African Americans seeking mental health treatment today face many obstacles, including (but definitely not limited to) misdiagnosis, racism in treatment, and stigma in the African American community. A 2014 literature review of psychiatric studies found that African Americans are three to four times more likely to be diagnosed with a psychotic disorder than white Americans (Blankenship et al.). Two likely explanations are medical professionals’ lack of cultural literacy, such as failures to understand some African Americans’ spiritual connections to their ancestors, as well as racism against African Americans in clinicians, such as microaggressions or denial of racism in other aspects of patients’ lives (Blankenship et al.). Additionally, stigma against mental illness is an issue within the Black community, causing many to not seek treatment or to find support in other forms (Clifton).

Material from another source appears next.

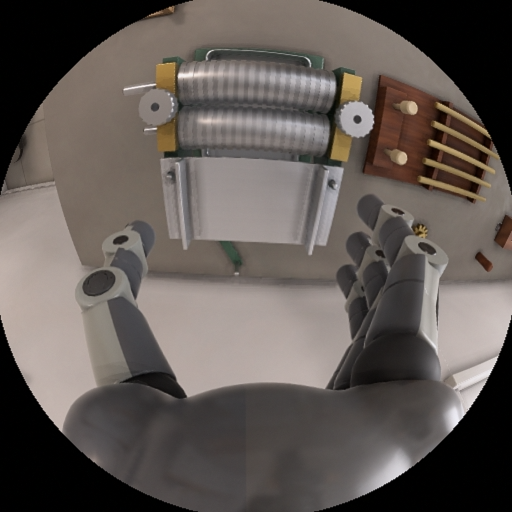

An American Psychiatric Association study found that approximately 85 percent of African Americans describe themselves as religious and that the most common way of coping with stress for such individuals was prayer (Clifton). This is a complex issue, as church is by no means a replacement for mental health treatment, but the African American church has played a vital role in the Civil Rights Movement and in community support for many neighborhoods.

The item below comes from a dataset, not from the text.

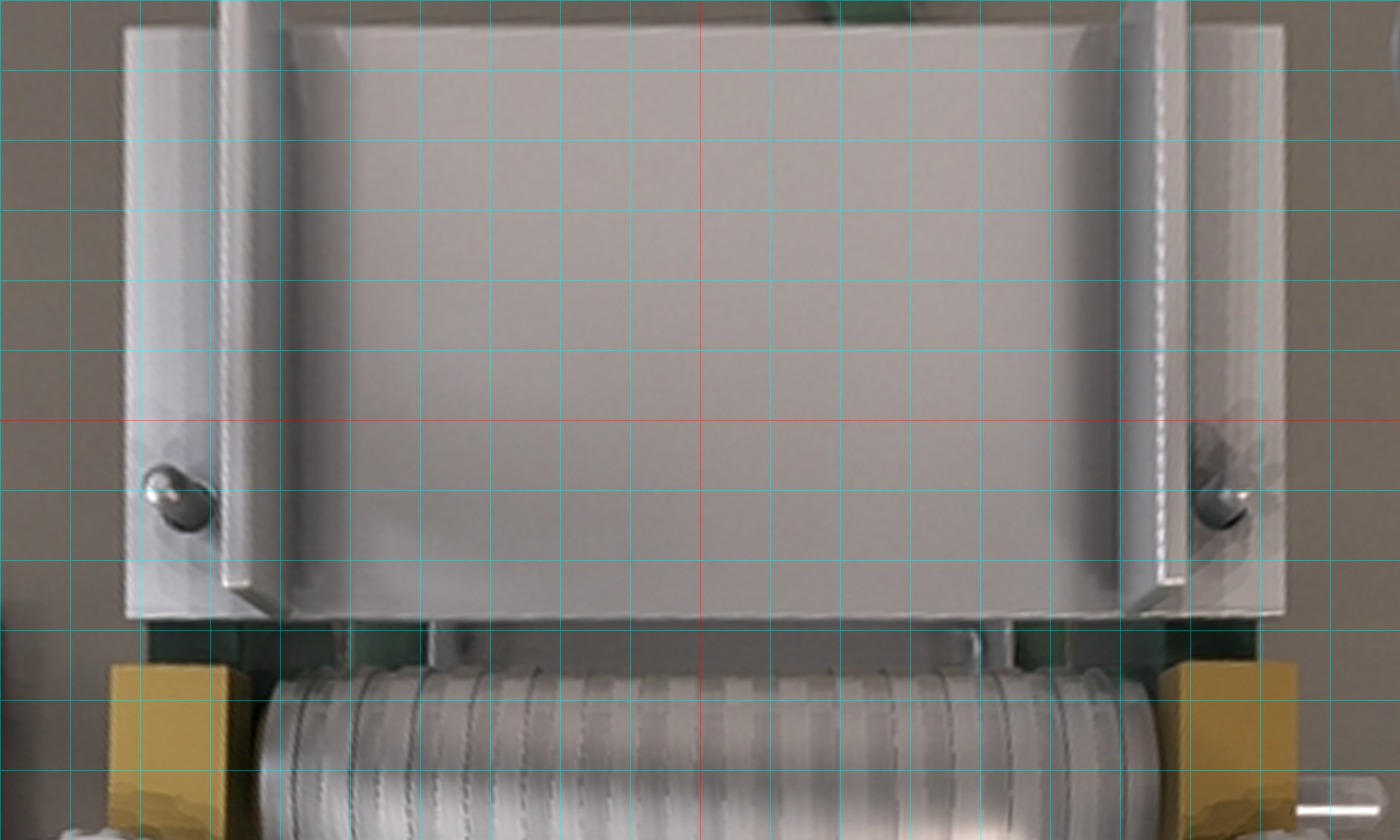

Edward P. Jones dramatizes this role of the church in “A Dark Night” from Lost in the City. In that story, Carmena Boone and several other women sit in an economy apartment, waiting for their pastor to arrive for a prayer meeting. Suddenly, an uninvited guest, Mrs. Garrett, arrives knocks on the door and invites herself in (Jones 217). While still waiting for the pastor, Mrs. Garrett tells a story from her childhood of her uncle’s family being killed by a lightning strike. It is clear while she tells the story a lot; the women are annoyed both by the telling, and they later dismiss and ignore her attempts to tell another story (221-225). None of this action highlights a community of support, until Mrs. Garrett knocks on Carmena’s door at four in the morning. At this point, there is a large thunderstorm going on outside, and while Carmena does not regard the two as friends, she nonetheless lets Mrs. Garrett in. The two women sit in the bathroom with the door closed and a towel placed in front of it to block out the light. They pray together and sit together while the storm drags on (227-228). This act of kindness highlights a deep understanding about the need of Mrs. Garrett in this vulnerable state. In no way am I trying to diagnose Mrs. Garrett as a character with a mental illness, but there is an obvious aspect of Beatrice supporting her during the remembrance of a traumatic event. In this way, Jones highlights the supportive and compassionate role of the community centered in the Black church.

Jones’s writing registers the consequences of social injustices such as slavery, segregation, and mass incarceration. It also registers responses to those injustices, some of which exemplify institutional failures to help the community heal and some of which dramatize the its collective strength and resilience. That resilience includes people who have worked in medicine historically as well as today. Lost in the City illustrates the continuing importance of such action.

Works Cited

Blankenship, David M. and Robert C. Schwarz.  “Racial Disparities in Psychotic Disorder Diagnosis: A Review of Empirical Literature.” World Journal of Psychiatry, Baishideng Publishing Group Inc, 22 Dec. 2014, www.ncbi.nlm.nih.gov/pmc/articles/PMC4274585/.

Clifton, Derrick. “6 Important Facts Reveal Why Mental Health Is a Serious Issue for Black People.” Mic, Mic Network Inc., 25 Oct. 2015, mic.com/articles/113030/6-actual-facts-show-why-mental-health-is-an-issue-in-the-black-community#.739FdFgzB.

Jackson, Vanessa. “In Our Own Voice: African-American Stories of Oppression, Survival and Recovery.” Off Our Backs, vol. 33, no. 7/8, 2003, pp. 19–21. JSTOR, JSTOR, www.jstor.org/stable/20837870.